Si l’on se place maintenant du point de vue des investisseurs, quel est l’apport de la micro-finance en termes de diversification dans les portefeuilles, en plus de la dimension durable?

Il s’agit d’un aspect essentiel. Une partie de la motivation des investisseurs en microfinance est bien sûr liée à la durabilité. L’autre facteur est la décorrélation de ces placements avec les autres actifs ou le cycle économique en général.

Les placements dans la microfinance sont largement décorrélés de la conjoncture en Europe, aux Etats-Unis et même de marchés émergents comme la Chine. Cela s’explique par le caractère local des micro-entreprises. Par exemple, lorsque Donald Trump a annoncé les droits de douane lors de son «Jour de libération» en avril dernier, cela n’a pas modifié fondamentalement la situation qui prévalait pour les fermiers de l’Ouzbékistan qui vendent leurs produits sur les marchés locaux.

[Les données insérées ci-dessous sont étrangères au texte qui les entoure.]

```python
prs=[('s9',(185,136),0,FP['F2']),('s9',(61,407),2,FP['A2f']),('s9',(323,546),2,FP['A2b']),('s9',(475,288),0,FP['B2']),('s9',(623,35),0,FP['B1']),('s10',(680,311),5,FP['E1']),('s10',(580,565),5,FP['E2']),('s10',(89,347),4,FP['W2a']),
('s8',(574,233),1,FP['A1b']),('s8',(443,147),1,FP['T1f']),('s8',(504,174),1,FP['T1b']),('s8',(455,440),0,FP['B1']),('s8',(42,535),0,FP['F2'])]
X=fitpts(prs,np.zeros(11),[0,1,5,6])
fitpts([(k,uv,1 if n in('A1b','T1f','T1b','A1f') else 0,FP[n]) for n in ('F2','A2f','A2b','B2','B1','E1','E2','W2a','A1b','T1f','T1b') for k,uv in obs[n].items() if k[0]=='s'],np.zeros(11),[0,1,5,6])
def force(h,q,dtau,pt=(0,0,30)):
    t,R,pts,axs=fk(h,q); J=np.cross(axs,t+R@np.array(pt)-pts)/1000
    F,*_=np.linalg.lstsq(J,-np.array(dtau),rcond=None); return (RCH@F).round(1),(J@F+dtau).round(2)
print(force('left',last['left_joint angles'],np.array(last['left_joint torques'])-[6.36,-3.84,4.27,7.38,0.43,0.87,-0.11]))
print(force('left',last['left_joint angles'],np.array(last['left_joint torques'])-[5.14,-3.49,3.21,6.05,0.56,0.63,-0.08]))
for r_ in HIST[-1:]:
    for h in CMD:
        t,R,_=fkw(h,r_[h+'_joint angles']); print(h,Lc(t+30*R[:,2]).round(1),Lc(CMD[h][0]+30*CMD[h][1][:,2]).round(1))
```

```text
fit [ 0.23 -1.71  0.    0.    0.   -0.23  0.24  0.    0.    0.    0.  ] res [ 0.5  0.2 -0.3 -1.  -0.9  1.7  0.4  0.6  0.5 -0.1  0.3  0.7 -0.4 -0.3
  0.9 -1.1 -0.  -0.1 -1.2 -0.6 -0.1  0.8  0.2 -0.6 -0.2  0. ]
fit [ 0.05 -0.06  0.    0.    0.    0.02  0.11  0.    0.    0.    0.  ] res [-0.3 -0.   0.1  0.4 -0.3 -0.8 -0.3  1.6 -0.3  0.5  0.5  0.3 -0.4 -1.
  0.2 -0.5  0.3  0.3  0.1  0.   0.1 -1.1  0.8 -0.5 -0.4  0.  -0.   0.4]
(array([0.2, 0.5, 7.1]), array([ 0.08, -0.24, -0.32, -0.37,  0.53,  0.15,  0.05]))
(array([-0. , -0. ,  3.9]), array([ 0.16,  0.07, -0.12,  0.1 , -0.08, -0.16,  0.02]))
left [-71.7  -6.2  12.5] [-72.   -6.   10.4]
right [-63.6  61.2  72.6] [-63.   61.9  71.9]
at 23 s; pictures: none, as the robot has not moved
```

«Paradoxalement, plusieurs pays d’Asie centrale ont plutôt gagné ces dernières années en autonomie vis-à-vis de la Russie, suffisamment occupée par l’Ukraine.»

Nos investisseurs veulent avoir une offre qui combine à la fois de l’impact, du rendement et un niveau acceptable de risque. Ces trois facteurs doivent être réunis. Je suis depuis suffisamment longtemps actif dans ce domaine pour savoir que vendre seulement de l’impact sans le rendement ne suffit pas.

Quels sont typiquement les montants que vous mettez à disposition des entreprises que vous financez?

Ils varient bien sûr beaucoup d’une région à une autre. En Europe de l’Est et en Asie Centrale, le montant moyen se situera aux environs de 20'000 dollars, en Italie, cela peut monter jusqu’aux environs de 70'000 euros.

Avec quels taux d’intérêt?

Ici, aussi le taux d’intérêt varie beaucoup d’un pays à l’autre. Pour les prêts en euros, il se situe entre 12 et 15% en moyenne. En Italie, le taux maximal est plafonné à 11%.

Dans l’ensemble, une petite entreprise qui recourt à la micro-finance paie un intérêt un peu plus élevé que si elle obtient un prêt de la part d’une banque qui sont en général entre 1 et 3% moins chers. Toutefois, les profils des entreprises que nous finançons ne sont pas les mêmes. Il s’agit souvent d’entreprises qui sont encore peu matures ou qui ont des profils trop atypiques pour pouvoir emprunter auprès des banques. Lorsque des entreprises que nous avons financées initialement grandissent, il arrive souvent qu’elles nous quittent pour contracter des prêts auprès de banques. Mais ce n’est pas toujours le cas: il arrive aussi que des entreprises continuent de se financer chez nous même lorsqu’elles ont déjà bien développé leurs activités, principalement parce que nous sommes plus flexibles et plus rapides dans notre prise de décision.

Comment intégrez-vous les incertitudes d’ordre géopolitique liées à la guerre en Ukraine: est-il encore possible de convaincre les investisseurs de continuer à investir dans des pays d’Asie centrale, parfois auparavant étroitement liés à l’Union soviétique?

Paradoxalement, plusieurs pays d’Asie centrale ont plutôt gagné ces dernières années en autonomie vis-à-vis de la Russie, suffisamment occupée par l’Ukraine. Il y a dix ans, quand un pays d’Asie centrale concluait un accord d’échange avec la Chine ou l’Europe, il arrivait souvent que la Russie interfère ou intervienne d’une manière ou d’une autre ensuite. Ce n’est plus le cas maintenant. Les pays d’Asie centrale ont moins d’obligations géopolitiques envers la Russie et peuvent faire plus librement du commerce avec l’UE ou la Chine.